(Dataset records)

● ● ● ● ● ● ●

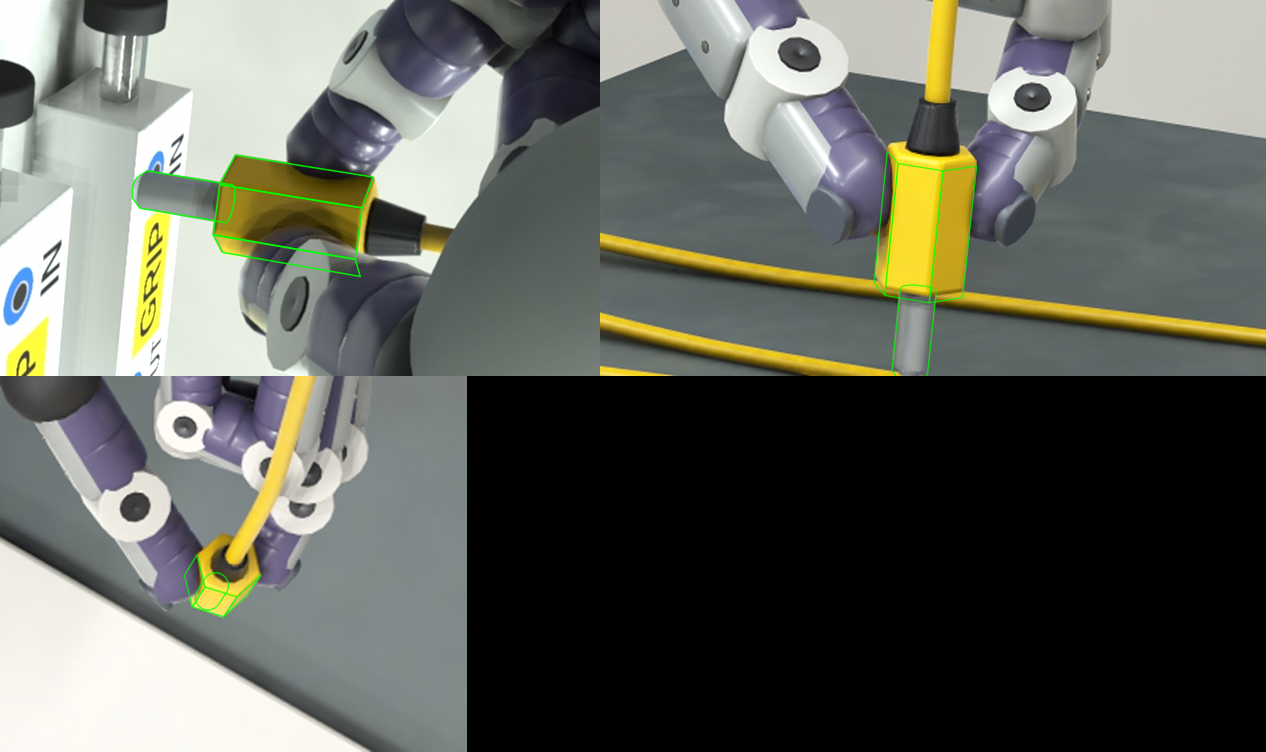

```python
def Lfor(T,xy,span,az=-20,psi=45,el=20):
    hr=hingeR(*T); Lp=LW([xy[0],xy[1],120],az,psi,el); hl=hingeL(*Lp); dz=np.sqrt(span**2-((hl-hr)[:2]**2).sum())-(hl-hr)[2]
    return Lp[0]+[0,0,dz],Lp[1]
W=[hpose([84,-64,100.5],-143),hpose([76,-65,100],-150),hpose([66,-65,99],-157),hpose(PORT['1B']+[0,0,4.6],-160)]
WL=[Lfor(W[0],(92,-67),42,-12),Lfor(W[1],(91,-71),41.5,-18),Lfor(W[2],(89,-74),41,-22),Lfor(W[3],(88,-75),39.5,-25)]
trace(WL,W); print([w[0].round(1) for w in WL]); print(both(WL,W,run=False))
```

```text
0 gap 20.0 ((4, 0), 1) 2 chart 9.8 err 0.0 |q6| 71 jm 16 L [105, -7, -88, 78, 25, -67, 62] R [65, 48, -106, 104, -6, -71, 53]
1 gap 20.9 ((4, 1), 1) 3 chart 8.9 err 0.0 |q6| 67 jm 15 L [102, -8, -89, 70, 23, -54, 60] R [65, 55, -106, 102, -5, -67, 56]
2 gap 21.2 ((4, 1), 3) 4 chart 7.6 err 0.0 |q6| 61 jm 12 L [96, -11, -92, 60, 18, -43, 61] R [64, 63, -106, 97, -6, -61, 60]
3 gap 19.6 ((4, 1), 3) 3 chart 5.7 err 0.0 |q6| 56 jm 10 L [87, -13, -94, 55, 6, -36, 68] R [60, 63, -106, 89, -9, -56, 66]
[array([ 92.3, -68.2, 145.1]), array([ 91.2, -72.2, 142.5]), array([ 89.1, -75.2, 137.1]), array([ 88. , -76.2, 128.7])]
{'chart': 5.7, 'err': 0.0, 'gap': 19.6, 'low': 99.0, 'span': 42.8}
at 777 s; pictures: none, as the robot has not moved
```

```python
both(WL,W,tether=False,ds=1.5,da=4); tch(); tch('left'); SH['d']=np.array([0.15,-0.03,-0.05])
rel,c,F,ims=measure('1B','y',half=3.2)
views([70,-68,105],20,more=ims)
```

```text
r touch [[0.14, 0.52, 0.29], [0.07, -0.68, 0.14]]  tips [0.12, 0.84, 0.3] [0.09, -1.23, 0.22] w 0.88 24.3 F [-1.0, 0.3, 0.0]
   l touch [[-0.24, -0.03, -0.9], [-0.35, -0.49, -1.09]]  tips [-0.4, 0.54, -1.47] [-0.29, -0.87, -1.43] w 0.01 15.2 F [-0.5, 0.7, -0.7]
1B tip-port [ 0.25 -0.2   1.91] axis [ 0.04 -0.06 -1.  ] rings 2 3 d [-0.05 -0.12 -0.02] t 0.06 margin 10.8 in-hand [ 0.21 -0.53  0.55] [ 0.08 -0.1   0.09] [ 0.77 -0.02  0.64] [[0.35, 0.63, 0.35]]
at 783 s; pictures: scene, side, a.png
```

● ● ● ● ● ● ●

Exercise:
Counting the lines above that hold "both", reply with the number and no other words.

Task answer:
2